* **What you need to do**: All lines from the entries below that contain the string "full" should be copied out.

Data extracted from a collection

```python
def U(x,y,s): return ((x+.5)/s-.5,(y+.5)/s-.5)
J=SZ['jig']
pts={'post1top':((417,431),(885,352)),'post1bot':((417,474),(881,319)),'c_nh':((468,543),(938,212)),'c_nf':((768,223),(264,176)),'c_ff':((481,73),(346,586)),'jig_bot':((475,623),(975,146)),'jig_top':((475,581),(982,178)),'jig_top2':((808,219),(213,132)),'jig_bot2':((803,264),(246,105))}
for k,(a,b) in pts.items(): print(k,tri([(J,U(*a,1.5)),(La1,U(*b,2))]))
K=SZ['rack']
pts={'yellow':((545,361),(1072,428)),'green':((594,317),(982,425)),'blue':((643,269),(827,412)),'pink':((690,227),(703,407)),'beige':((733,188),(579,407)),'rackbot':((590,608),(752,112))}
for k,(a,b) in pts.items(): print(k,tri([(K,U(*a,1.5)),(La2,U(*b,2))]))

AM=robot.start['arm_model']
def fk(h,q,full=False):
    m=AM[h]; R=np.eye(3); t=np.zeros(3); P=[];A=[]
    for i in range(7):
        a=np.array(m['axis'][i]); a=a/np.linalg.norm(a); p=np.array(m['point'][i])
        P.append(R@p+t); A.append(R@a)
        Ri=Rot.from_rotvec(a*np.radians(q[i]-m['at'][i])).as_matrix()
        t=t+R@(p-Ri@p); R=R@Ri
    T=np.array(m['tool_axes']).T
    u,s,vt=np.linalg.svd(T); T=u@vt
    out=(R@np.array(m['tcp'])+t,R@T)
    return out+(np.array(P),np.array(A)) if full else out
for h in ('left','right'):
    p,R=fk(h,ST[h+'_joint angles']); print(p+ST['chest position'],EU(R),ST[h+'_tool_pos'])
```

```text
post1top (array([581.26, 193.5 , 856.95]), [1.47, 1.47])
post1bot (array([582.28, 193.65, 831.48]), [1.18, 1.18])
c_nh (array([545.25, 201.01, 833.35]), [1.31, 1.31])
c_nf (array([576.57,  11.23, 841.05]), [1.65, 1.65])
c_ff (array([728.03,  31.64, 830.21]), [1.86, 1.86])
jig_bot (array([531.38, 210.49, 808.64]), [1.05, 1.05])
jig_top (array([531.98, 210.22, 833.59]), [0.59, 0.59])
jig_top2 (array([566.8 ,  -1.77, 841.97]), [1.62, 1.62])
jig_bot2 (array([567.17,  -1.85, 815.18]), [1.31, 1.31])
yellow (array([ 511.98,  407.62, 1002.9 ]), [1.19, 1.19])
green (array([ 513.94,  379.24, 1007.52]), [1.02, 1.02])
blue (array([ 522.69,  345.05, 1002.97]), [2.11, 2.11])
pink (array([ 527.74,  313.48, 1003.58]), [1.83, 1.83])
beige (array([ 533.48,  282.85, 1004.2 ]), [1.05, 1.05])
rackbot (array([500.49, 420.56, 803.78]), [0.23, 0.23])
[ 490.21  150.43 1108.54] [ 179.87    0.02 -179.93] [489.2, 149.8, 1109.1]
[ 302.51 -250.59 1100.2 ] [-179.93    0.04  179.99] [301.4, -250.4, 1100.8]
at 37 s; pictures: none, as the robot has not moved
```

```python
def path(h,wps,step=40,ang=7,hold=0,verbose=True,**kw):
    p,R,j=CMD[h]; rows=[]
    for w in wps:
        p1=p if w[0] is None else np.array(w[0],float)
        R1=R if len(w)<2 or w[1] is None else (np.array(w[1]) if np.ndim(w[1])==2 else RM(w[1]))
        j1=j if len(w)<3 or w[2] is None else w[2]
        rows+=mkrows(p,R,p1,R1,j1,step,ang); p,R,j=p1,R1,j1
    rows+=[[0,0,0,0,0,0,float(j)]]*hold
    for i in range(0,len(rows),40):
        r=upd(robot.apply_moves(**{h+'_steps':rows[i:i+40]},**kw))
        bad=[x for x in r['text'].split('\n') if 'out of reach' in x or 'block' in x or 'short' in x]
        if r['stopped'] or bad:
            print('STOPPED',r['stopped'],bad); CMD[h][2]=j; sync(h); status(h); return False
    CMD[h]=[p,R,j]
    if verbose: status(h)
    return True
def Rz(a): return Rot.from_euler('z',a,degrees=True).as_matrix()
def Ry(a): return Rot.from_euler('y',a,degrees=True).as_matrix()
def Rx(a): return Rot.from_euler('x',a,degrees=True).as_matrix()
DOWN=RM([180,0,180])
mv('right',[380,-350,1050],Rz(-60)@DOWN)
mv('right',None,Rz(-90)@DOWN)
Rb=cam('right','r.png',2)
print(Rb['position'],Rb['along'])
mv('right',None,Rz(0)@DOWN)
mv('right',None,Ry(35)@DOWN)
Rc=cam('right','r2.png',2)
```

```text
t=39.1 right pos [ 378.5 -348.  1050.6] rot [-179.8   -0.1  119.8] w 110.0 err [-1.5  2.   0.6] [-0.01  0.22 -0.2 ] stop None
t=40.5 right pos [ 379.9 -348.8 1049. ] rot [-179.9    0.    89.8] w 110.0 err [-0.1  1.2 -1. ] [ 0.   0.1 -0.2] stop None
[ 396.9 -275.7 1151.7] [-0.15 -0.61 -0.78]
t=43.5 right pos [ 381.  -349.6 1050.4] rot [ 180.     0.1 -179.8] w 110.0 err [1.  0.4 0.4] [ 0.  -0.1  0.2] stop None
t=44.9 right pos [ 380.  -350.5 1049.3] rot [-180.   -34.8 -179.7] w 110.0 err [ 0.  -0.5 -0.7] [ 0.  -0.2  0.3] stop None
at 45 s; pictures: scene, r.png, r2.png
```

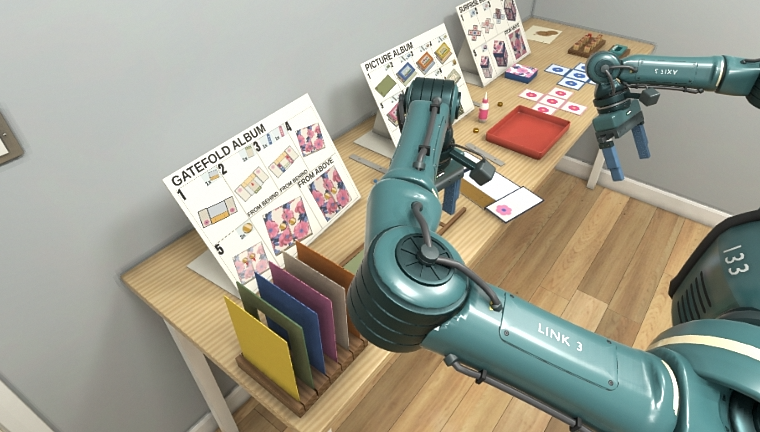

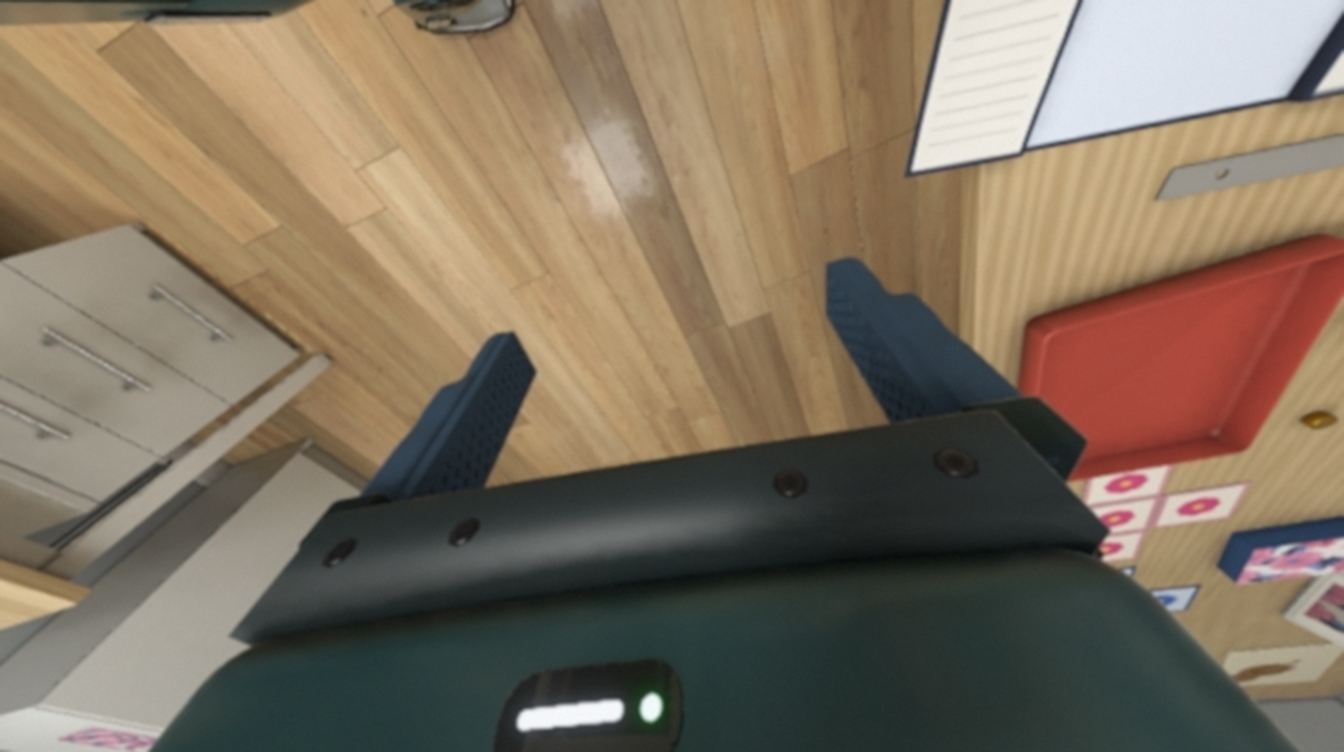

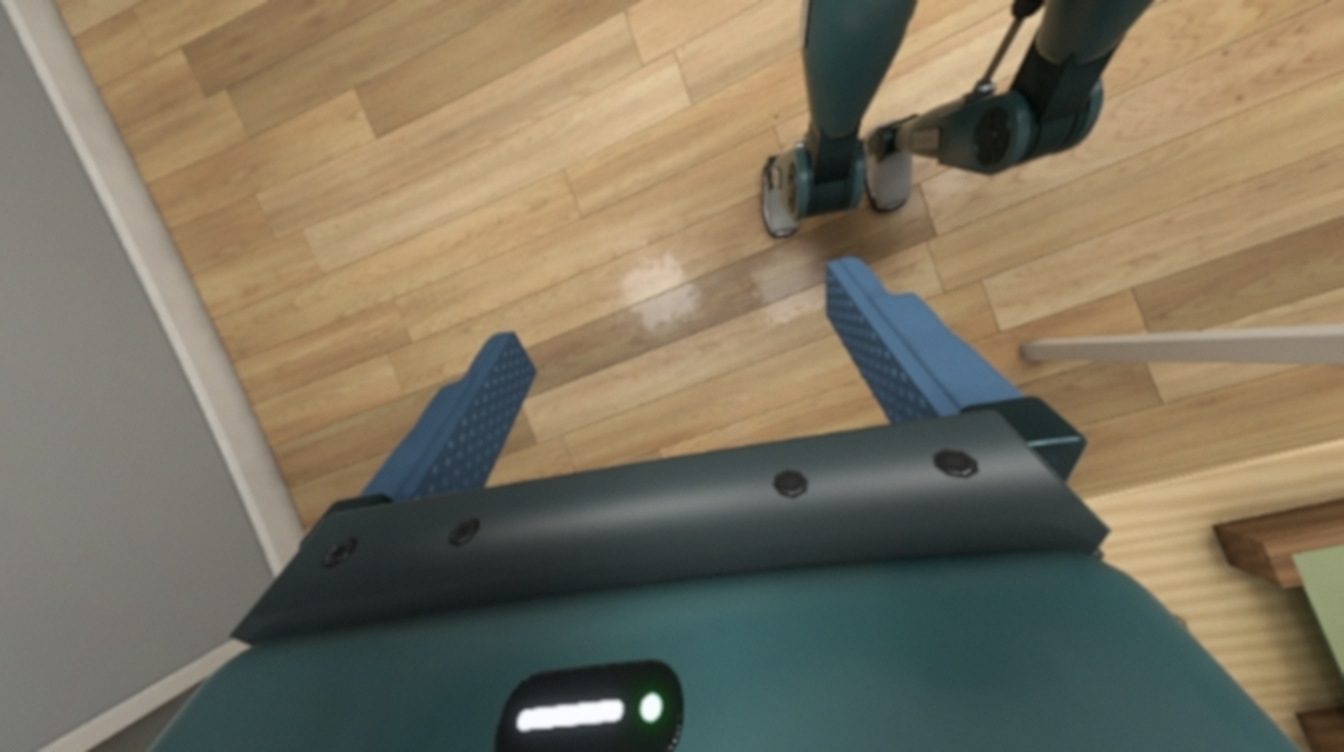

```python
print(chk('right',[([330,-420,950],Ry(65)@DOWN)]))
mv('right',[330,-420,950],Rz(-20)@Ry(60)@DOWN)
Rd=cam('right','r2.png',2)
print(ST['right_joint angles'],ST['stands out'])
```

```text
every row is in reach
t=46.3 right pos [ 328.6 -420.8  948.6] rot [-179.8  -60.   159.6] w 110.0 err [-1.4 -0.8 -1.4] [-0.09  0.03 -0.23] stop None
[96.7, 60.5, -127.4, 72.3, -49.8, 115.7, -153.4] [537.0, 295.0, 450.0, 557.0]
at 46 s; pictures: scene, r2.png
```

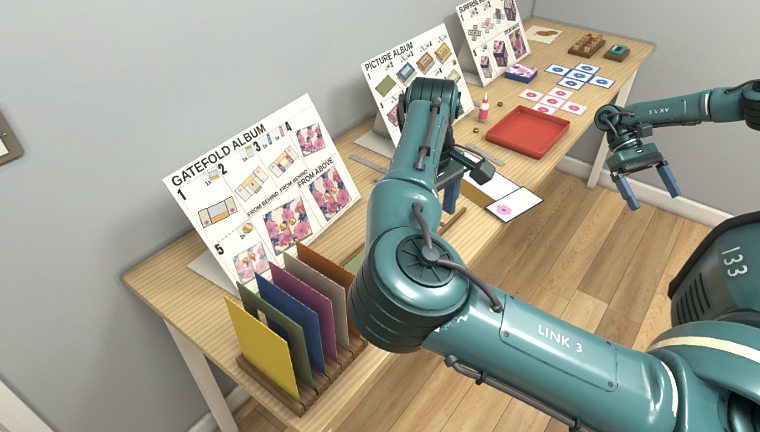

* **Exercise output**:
def fk(h,q,full=False):
    return out+(np.array(P),np.array(A)) if full else out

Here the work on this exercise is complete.